The course will be offered to all congregations in the diocese, and possibly in Eau Claire and Fond du Lac dioceses. Bishop Jeffrey Lee has agreed that where requested by clergy heads of congregations, he will license course participants as Worship Leaders under Canon III.4 of the Episcopal Church. At St. Paul’s, participants will be invited to lead worship during weekday Morning and Evening Prayer.

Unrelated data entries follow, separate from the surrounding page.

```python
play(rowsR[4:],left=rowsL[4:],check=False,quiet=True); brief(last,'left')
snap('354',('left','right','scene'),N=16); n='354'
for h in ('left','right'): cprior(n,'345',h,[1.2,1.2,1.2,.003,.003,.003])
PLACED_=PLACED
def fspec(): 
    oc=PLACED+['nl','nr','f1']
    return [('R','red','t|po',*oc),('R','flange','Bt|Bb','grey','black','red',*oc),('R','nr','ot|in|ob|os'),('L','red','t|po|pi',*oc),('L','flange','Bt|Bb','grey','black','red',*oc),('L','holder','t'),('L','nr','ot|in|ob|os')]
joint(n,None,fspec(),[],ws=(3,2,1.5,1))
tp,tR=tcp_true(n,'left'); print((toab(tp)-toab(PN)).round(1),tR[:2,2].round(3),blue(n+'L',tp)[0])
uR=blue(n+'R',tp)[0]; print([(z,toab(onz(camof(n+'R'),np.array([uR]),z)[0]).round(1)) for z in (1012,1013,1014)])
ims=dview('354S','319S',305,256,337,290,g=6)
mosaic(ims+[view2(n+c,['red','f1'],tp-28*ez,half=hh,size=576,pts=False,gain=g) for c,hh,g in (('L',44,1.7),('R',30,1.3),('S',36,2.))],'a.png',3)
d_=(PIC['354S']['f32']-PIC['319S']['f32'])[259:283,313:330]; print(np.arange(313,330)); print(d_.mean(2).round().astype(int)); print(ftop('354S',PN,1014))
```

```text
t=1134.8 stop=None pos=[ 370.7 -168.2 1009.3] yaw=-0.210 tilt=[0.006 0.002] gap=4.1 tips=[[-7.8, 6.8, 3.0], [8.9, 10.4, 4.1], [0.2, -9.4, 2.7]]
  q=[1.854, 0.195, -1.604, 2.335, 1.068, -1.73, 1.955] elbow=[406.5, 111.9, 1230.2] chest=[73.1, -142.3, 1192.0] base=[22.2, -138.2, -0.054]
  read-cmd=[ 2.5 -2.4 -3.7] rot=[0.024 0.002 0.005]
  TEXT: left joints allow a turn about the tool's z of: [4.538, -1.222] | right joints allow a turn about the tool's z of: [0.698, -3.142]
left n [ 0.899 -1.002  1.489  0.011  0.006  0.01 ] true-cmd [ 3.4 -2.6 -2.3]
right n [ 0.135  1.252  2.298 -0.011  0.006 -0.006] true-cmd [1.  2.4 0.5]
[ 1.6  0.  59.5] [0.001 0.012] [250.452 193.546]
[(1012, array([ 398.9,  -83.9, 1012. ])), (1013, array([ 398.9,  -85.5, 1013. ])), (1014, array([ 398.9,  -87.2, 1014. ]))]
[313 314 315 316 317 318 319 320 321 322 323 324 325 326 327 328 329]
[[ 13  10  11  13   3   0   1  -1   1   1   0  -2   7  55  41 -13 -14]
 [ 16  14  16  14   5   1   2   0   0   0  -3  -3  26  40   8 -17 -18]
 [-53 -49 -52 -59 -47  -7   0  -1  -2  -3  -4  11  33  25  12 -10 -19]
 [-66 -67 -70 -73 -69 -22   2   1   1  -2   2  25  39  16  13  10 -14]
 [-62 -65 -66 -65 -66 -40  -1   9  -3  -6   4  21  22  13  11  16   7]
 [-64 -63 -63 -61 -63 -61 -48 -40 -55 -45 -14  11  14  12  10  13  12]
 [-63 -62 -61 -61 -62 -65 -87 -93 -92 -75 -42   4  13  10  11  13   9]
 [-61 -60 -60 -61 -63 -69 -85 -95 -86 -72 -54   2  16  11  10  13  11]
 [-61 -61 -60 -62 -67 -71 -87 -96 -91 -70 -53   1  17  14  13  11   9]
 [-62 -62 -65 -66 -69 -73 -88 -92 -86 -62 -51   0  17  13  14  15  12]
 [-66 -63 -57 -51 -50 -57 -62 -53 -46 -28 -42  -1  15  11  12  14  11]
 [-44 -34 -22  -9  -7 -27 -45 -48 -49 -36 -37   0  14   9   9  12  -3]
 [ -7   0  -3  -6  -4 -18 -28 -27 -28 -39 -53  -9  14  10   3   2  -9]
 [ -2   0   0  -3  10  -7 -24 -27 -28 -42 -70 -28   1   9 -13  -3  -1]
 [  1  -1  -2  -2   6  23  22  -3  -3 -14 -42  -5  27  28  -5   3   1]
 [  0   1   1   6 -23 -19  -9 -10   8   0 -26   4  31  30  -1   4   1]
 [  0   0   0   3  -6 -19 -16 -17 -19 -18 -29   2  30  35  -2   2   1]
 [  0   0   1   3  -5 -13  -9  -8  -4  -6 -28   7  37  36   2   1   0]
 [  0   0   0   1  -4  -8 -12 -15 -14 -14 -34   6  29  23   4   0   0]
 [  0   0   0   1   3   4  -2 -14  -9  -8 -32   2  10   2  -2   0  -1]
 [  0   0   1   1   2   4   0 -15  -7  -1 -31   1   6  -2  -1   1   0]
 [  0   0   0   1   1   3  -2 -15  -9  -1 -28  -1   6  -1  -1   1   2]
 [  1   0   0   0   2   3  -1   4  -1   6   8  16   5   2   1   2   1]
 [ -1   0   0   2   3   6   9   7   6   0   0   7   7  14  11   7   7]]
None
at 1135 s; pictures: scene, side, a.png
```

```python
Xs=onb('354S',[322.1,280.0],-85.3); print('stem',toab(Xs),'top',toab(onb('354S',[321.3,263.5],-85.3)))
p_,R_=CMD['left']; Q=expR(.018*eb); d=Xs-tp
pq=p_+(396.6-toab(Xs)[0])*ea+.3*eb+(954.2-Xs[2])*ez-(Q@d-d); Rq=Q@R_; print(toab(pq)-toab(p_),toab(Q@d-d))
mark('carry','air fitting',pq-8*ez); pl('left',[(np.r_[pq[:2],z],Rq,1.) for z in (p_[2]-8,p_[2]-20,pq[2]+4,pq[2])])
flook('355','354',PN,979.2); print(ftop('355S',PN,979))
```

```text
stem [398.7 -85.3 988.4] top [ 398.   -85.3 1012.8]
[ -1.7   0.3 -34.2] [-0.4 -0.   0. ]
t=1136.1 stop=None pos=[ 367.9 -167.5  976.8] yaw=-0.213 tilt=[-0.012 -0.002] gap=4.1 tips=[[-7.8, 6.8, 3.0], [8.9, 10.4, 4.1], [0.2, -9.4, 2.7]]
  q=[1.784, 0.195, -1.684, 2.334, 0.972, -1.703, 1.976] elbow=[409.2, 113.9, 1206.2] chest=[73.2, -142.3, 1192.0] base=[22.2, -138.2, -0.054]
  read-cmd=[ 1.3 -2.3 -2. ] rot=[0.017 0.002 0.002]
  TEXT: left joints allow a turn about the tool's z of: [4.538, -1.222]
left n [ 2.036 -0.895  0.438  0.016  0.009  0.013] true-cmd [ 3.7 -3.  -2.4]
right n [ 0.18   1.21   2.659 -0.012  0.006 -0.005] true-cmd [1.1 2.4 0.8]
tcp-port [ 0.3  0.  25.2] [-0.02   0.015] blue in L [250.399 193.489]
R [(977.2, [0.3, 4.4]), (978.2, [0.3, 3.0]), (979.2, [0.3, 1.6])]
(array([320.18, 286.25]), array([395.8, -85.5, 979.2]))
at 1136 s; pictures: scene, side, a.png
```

The Daily Office is the Anglican version of the medieval Liturgy of the Hours or Divine Office, prayed throughout the day by monastics. Morning and Evening Prayer are the contemporary Anglican expressions of the monastic liturgies of Matins and Vespers. The monasteries worked their way through systematic singing of psalms using Gregorian chant, remembering St. Paul’s direction to the Thessalonians to “pray without ceasing.” Prior to the 1979 Book of Common Prayer’s return to the centrality of the Eucharist as the normative mode of Sunday worship, many Episcopal churches offered Morning Prayer as the primary service of Sunday worship.
The first session will focus on the history, purpose, and usage of the Daily Office, including the use of the daily office lectionary and the selection of psalms, readings, prayers, and antiphons. The second session will focus on resources beyond the Book of Common Prayer that can adapt its rites to the needs of specific worshiping congregations. The third session will discuss the spiritual aspects of worship leadership, and how a good officiant’s prayerful presence can enhance the worship experience of the congregation.